The incident report comes up at dinner.
Not from Gavin — from Leo, who has heard something from someone in the way Leo always hears things. He leans across the table and says quietly: "Sven's filing the incident report tomorrow."
"And?"
"Gavin didn't write it. Sven insisted." A pause. "Nobody knows yet what he's putting in it."
I think about Sven on the floor. Sven on a stretcher. Sven, who moves toward threats instead of away, who has been in this building longer than almost anyone.
I think about what Sven could put in that report.
What he could leave out.
I pick up my fork and finish my dinner and don't say anything else because there is nothing to say yet.
Chapter fourteen
The door opens at eleven.
I'm not asleep. I've been lying on my bed in the dark with my arm across my ribs and my eyes on the ceiling, running the same loop — the sound of Sven's head hitting the floor, RJ's eyes yellow and wild, the weight of him collapsing into me,sorry sorrybarely a word. I've been running it for three hours and I'm not done with it yet.
Dalton steps in.
He looks at me the way he looked at me after I stepped in front of RJ — like he's taking inventory, checking for damage, running his own loop. His jacket is still on. He hasn't been to sleep either.
"I'm okay," I say.
"I know." He doesn't move. "I needed to see it."
I look at him for a moment — the jacket, the controlled stillness, the thing underneath the stillness that he's managingbut not quite managing.

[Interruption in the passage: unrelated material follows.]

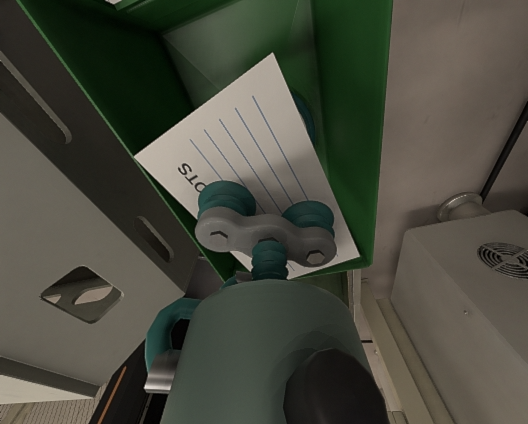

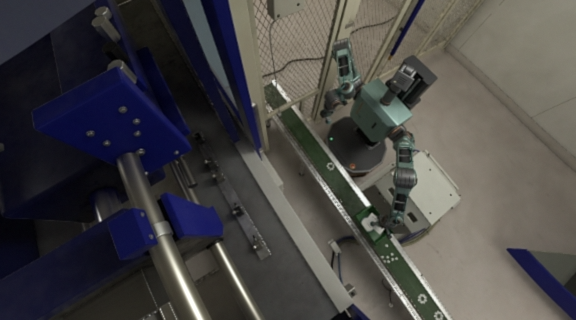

He came here because he needed to see me with his own eyes and that's a thing I file in the part of myself that has been learning him since the lodge hallway.
"Come in," I say.
He comes in and sits in the chair and I sit on the edge of the bed and we look at each other in the dark room. The bond is warm and present.
"What happens to him now," I say.
Dalton pauses. "Tonight — medical assessment, sedation probably, secure holding. Tomorrow the review process starts."
"How long does the review take."
"Depends on what they're reviewing for." He says it carefully. "If it's a standard incident review, two to three weeks. If they're considering reclassification—" He stops.
"How long."
"Less. When they've already made up their mind, the process moves faster."
I look at my hands. The ribs ache. I breathe through it.
"He knew what he did," I say. "The moment he came back. He stayed with it. He didn't run."
Dalton looks at me. "That’s improvement," he says. "And it should help, but whether it does—" He leaves it there.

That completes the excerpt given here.